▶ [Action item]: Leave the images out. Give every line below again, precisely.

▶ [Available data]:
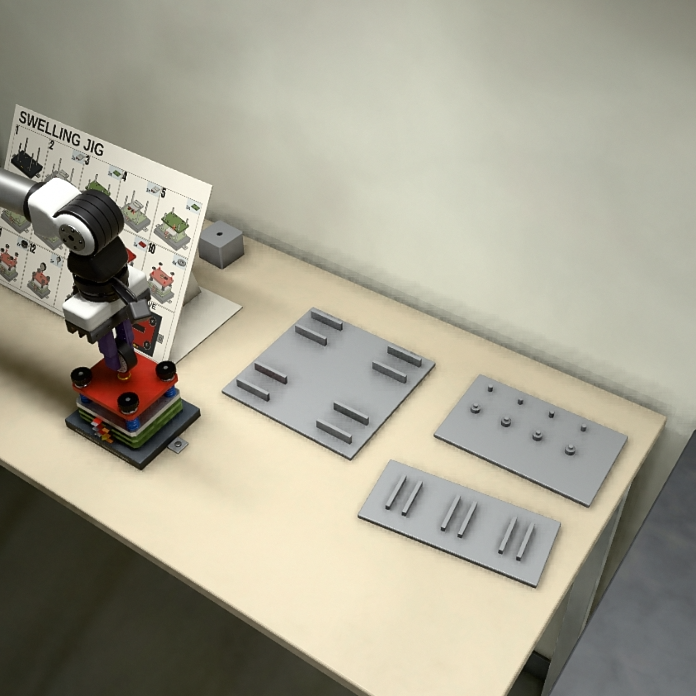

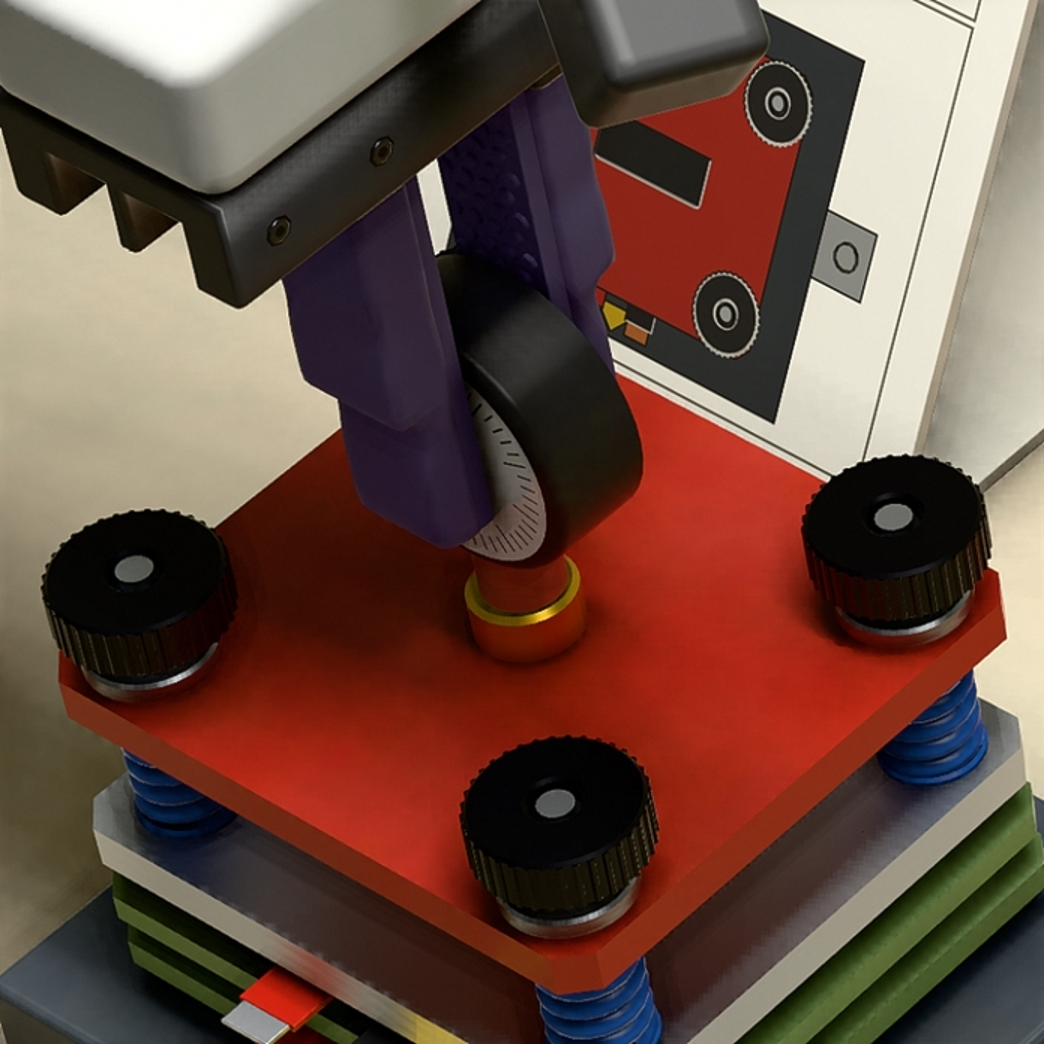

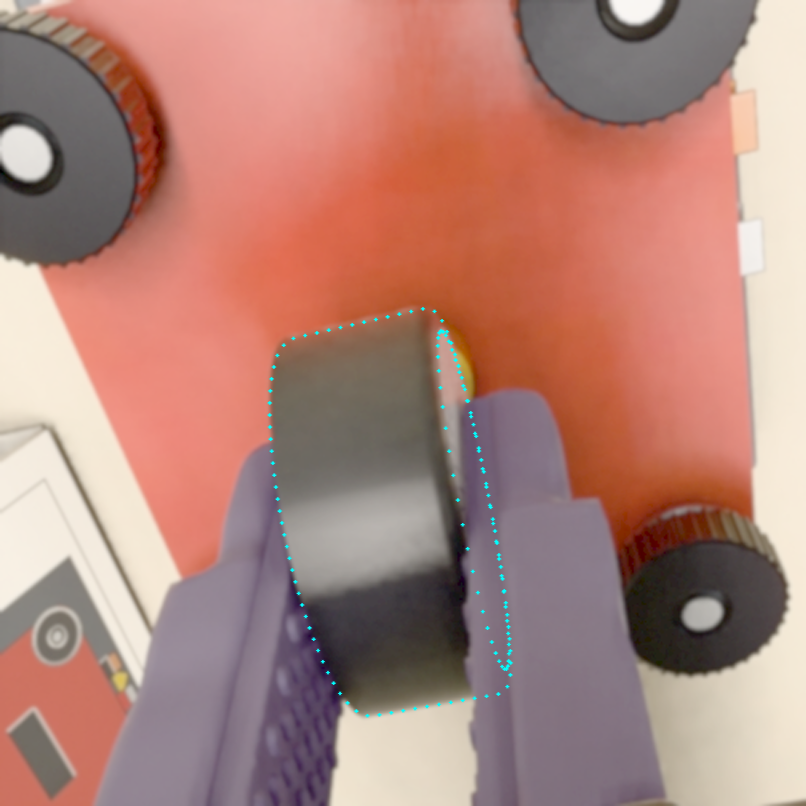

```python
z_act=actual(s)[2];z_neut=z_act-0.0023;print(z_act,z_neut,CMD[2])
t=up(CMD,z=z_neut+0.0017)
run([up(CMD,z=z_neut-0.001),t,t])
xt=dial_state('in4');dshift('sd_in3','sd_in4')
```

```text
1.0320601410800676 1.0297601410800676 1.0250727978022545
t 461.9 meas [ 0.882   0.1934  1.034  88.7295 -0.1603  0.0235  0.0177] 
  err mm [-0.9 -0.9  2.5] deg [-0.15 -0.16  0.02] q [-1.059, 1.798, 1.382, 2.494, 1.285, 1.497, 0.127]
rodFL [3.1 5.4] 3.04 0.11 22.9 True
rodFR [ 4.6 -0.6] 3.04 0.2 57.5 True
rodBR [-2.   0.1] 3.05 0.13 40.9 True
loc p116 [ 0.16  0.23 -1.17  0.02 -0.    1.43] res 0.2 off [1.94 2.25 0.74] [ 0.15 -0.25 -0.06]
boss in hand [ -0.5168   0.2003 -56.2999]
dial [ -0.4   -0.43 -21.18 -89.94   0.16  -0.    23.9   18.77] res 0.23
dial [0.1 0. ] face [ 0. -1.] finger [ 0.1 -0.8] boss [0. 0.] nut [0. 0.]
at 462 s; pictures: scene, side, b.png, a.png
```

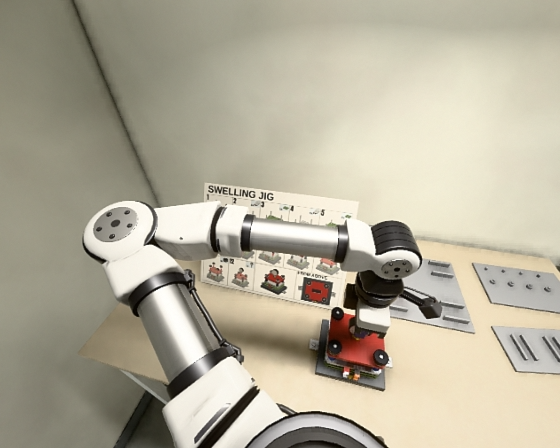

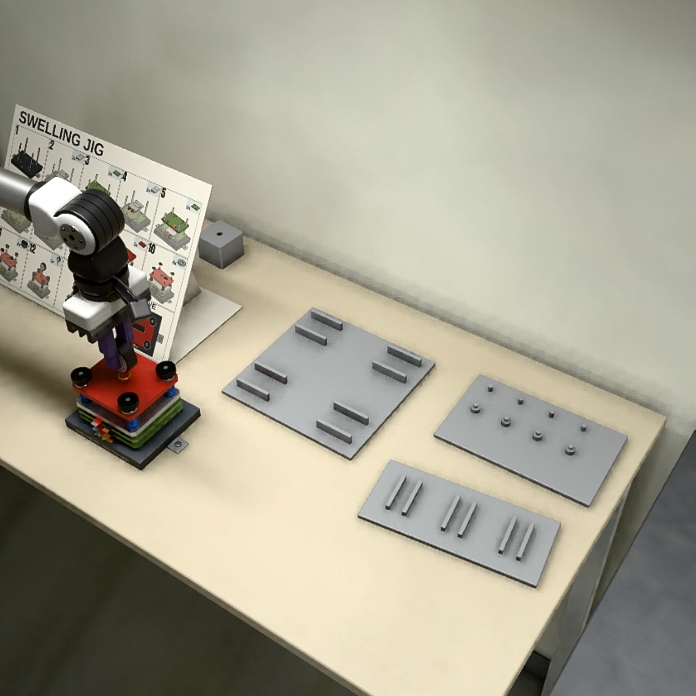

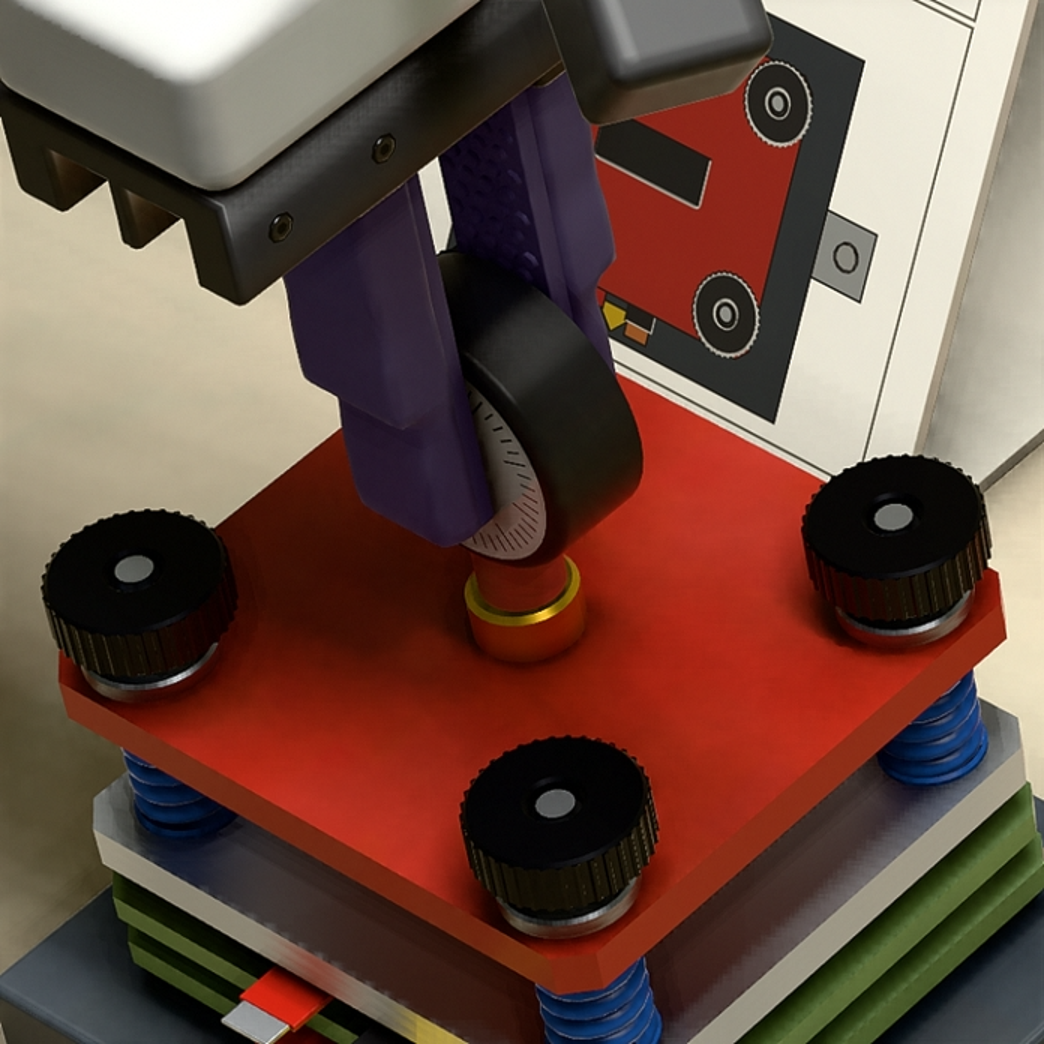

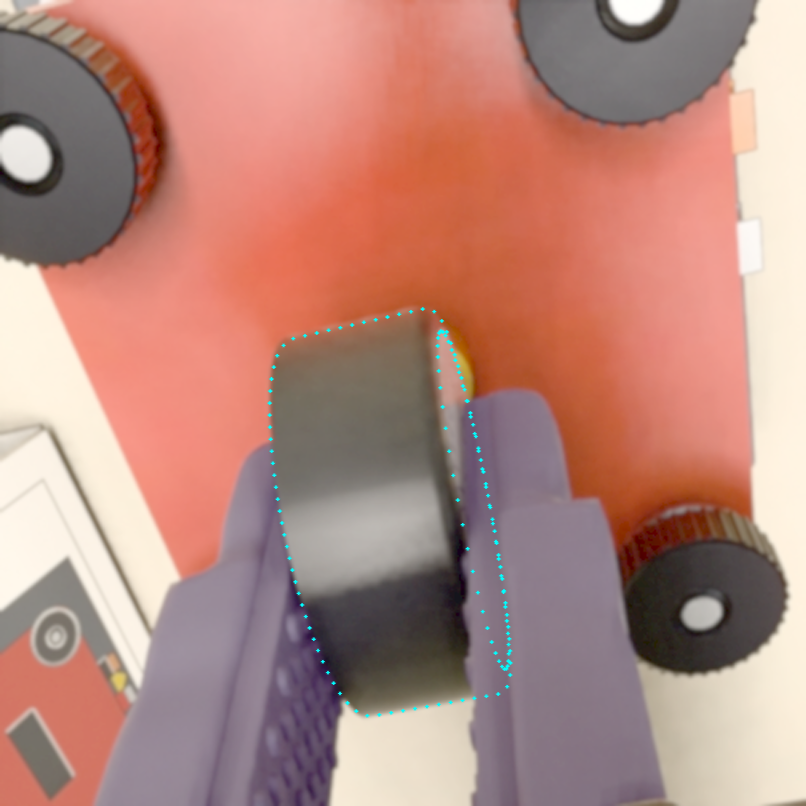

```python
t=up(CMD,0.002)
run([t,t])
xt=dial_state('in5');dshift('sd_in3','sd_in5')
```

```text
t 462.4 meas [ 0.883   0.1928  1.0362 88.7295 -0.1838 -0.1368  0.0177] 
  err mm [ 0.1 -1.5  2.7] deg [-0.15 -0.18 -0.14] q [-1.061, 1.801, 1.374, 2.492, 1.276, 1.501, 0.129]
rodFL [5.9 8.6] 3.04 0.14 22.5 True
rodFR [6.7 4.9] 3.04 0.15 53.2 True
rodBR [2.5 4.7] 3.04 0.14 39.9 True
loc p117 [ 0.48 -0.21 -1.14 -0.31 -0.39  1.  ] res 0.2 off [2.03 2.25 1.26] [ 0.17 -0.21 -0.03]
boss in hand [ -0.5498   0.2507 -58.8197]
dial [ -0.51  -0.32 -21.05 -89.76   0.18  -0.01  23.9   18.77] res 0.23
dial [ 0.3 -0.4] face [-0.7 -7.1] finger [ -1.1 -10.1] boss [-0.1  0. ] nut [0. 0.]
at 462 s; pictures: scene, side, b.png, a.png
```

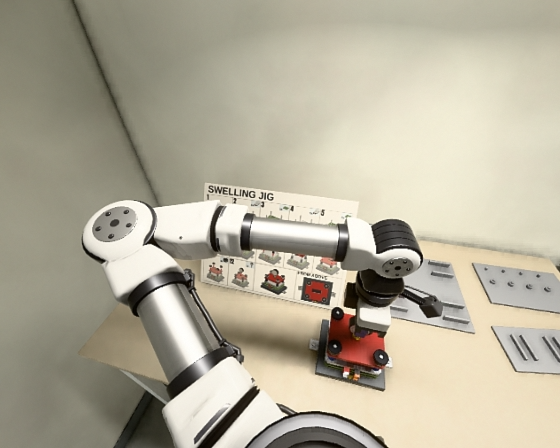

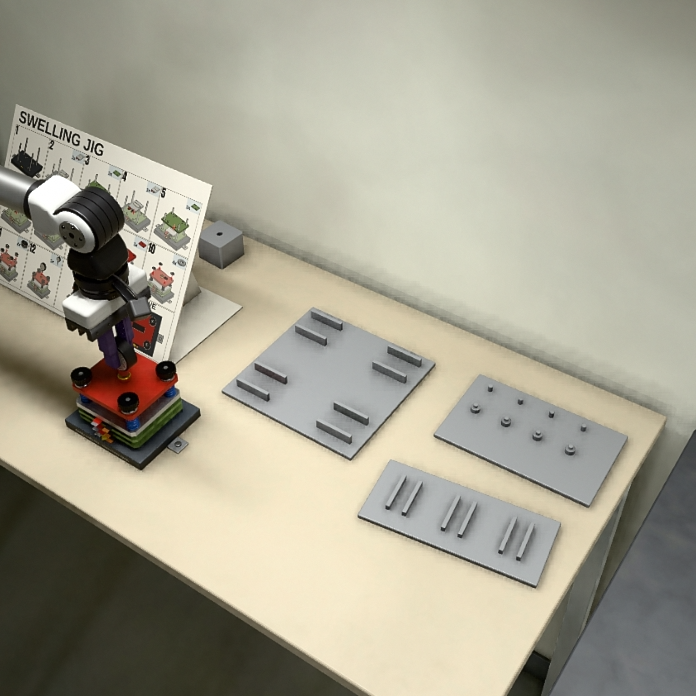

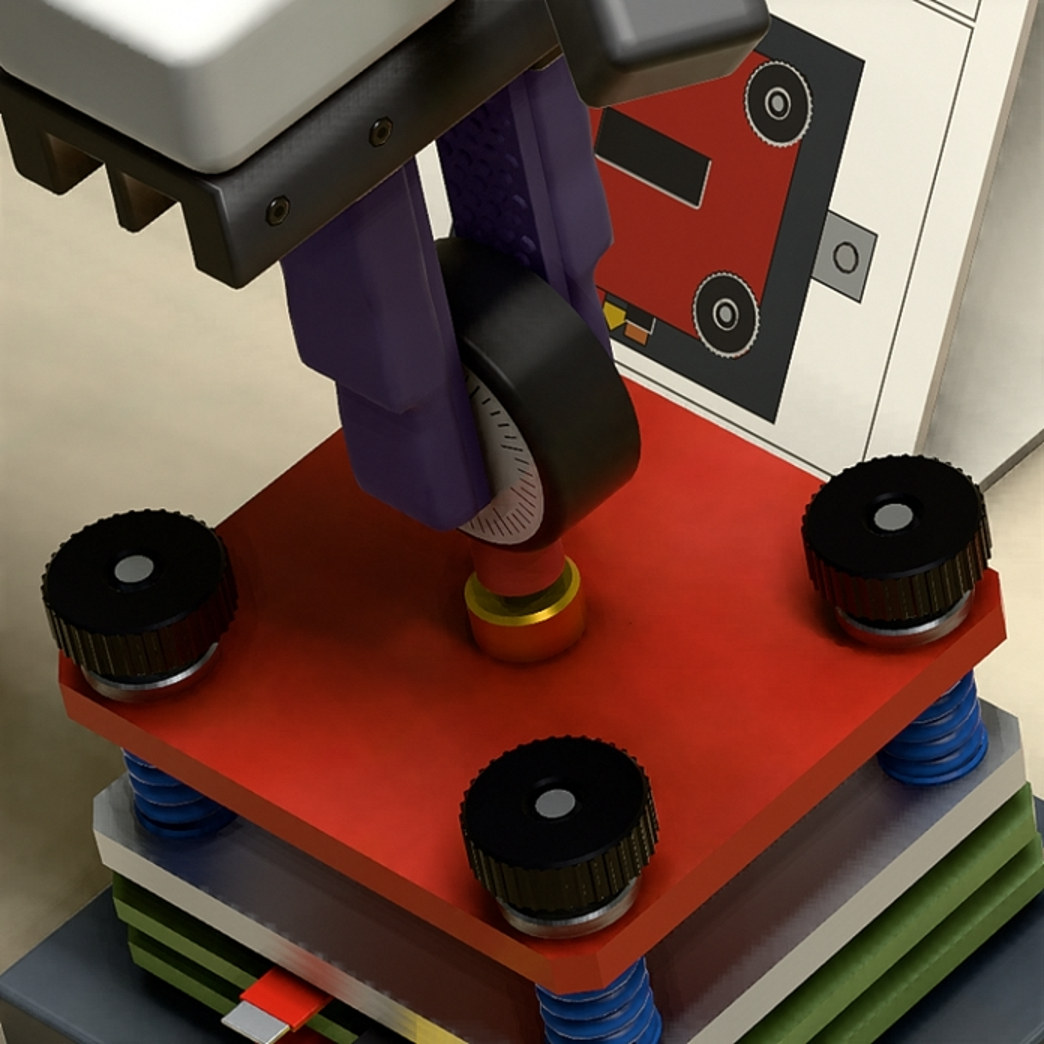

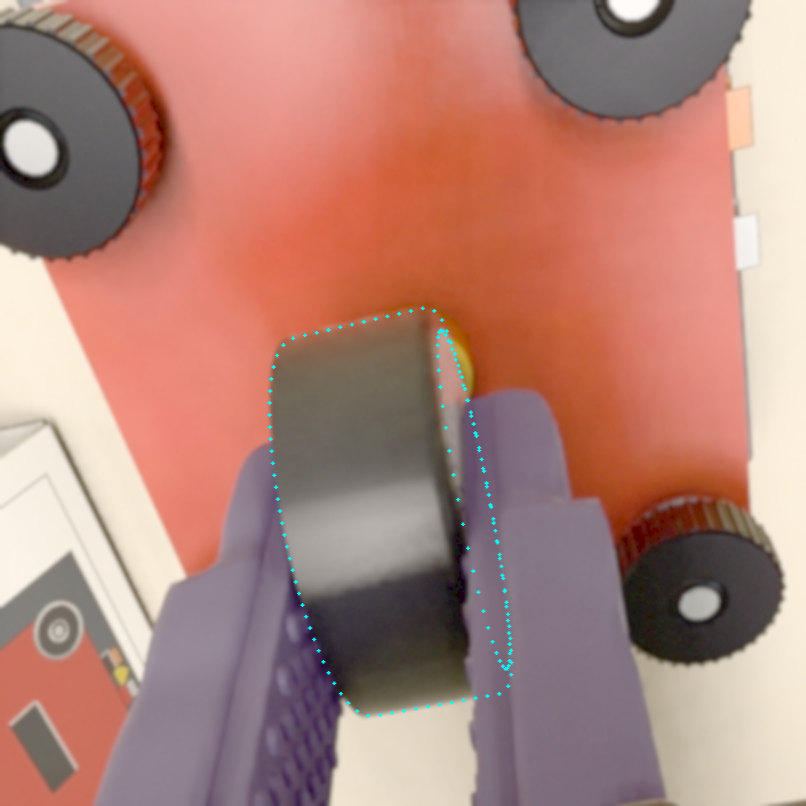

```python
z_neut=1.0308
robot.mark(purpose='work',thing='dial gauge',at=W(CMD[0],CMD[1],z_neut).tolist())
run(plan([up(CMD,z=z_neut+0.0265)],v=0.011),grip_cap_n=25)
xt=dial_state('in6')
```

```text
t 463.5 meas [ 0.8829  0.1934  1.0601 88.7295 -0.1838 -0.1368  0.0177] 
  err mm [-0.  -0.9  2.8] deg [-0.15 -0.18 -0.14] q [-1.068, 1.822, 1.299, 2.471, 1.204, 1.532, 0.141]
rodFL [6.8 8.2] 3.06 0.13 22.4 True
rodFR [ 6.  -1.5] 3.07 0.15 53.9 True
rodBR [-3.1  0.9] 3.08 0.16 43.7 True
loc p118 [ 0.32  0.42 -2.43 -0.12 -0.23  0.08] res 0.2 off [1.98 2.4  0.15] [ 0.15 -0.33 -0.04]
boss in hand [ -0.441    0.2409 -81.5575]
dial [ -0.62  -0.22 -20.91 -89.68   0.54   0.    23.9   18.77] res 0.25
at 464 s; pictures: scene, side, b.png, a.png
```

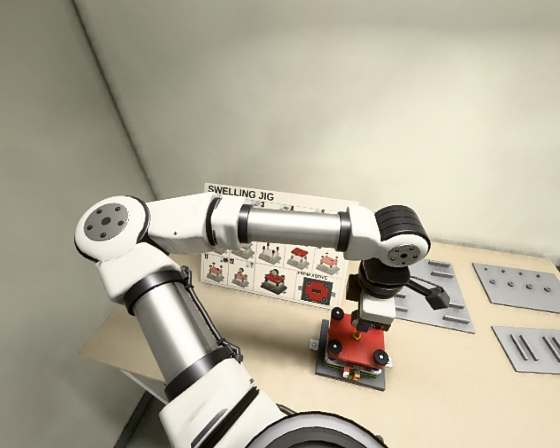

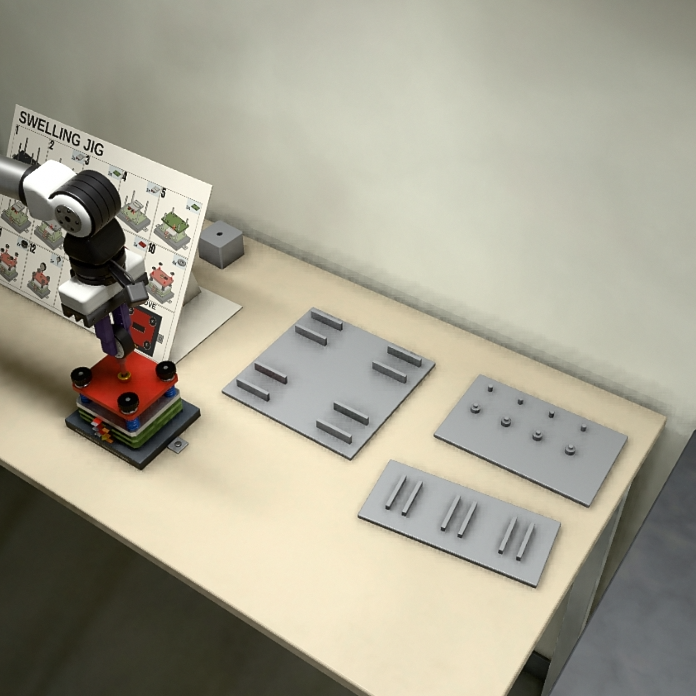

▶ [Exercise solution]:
```python
z_act=actual(s)[2];z_neut=z_act-0.0023;print(z_act,z_neut,CMD[2])
t=up(CMD,z=z_neut+0.0017)
run([up(CMD,z=z_neut-0.001),t,t])
xt=dial_state('in4');dshift('sd_in3','sd_in4')
```

```text
1.0320601410800676 1.0297601410800676 1.0250727978022545
t 461.9 meas [ 0.882   0.1934  1.034  88.7295 -0.1603  0.0235  0.0177] 
  err mm [-0.9 -0.9  2.5] deg [-0.15 -0.16  0.02] q [-1.059, 1.798, 1.382, 2.494, 1.285, 1.497, 0.127]
rodFL [3.1 5.4] 3.04 0.11 22.9 True
rodFR [ 4.6 -0.6] 3.04 0.2 57.5 True
rodBR [-2.   0.1] 3.05 0.13 40.9 True
loc p116 [ 0.16  0.23 -1.17  0.02 -0.    1.43] res 0.2 off [1.94 2.25 0.74] [ 0.15 -0.25 -0.06]
boss in hand [ -0.5168   0.2003 -56.2999]
dial [ -0.4   -0.43 -21.18 -89.94   0.16  -0.    23.9   18.77] res 0.23
dial [0.1 0. ] face [ 0. -1.] finger [ 0.1 -0.8] boss [0. 0.] nut [0. 0.]
at 462 s; pictures: scene, side, b.png, a.png
```





```python
t=up(CMD,0.002)
run([t,t])
xt=dial_state('in5');dshift('sd_in3','sd_in5')
```

```text
t 462.4 meas [ 0.883   0.1928  1.0362 88.7295 -0.1838 -0.1368  0.0177] 
  err mm [ 0.1 -1.5  2.7] deg [-0.15 -0.18 -0.14] q [-1.061, 1.801, 1.374, 2.492, 1.276, 1.501, 0.129]
rodFL [5.9 8.6] 3.04 0.14 22.5 True
rodFR [6.7 4.9] 3.04 0.15 53.2 True
rodBR [2.5 4.7] 3.04 0.14 39.9 True
loc p117 [ 0.48 -0.21 -1.14 -0.31 -0.39  1.  ] res 0.2 off [2.03 2.25 1.26] [ 0.17 -0.21 -0.03]
boss in hand [ -0.5498   0.2507 -58.8197]
dial [ -0.51  -0.32 -21.05 -89.76   0.18  -0.01  23.9   18.77] res 0.23
dial [ 0.3 -0.4] face [-0.7 -7.1] finger [ -1.1 -10.1] boss [-0.1  0. ] nut [0. 0.]
at 462 s; pictures: scene, side, b.png, a.png
```





```python
z_neut=1.0308
robot.mark(purpose='work',thing='dial gauge',at=W(CMD[0],CMD[1],z_neut).tolist())
run(plan([up(CMD,z=z_neut+0.0265)],v=0.011),grip_cap_n=25)
xt=dial_state('in6')
```

```text
t 463.5 meas [ 0.8829  0.1934  1.0601 88.7295 -0.1838 -0.1368  0.0177] 
  err mm [-0.  -0.9  2.8] deg [-0.15 -0.18 -0.14] q [-1.068, 1.822, 1.299, 2.471, 1.204, 1.532, 0.141]
rodFL [6.8 8.2] 3.06 0.13 22.4 True
rodFR [ 6.  -1.5] 3.07 0.15 53.9 True
rodBR [-3.1  0.9] 3.08 0.16 43.7 True
loc p118 [ 0.32  0.42 -2.43 -0.12 -0.23  0.08] res 0.2 off [1.98 2.4  0.15] [ 0.15 -0.33 -0.04]
boss in hand [ -0.441    0.2409 -81.5575]
dial [ -0.62  -0.22 -20.91 -89.68   0.54   0.    23.9   18.77] res 0.25
at 464 s; pictures: scene, side, b.png, a.png
```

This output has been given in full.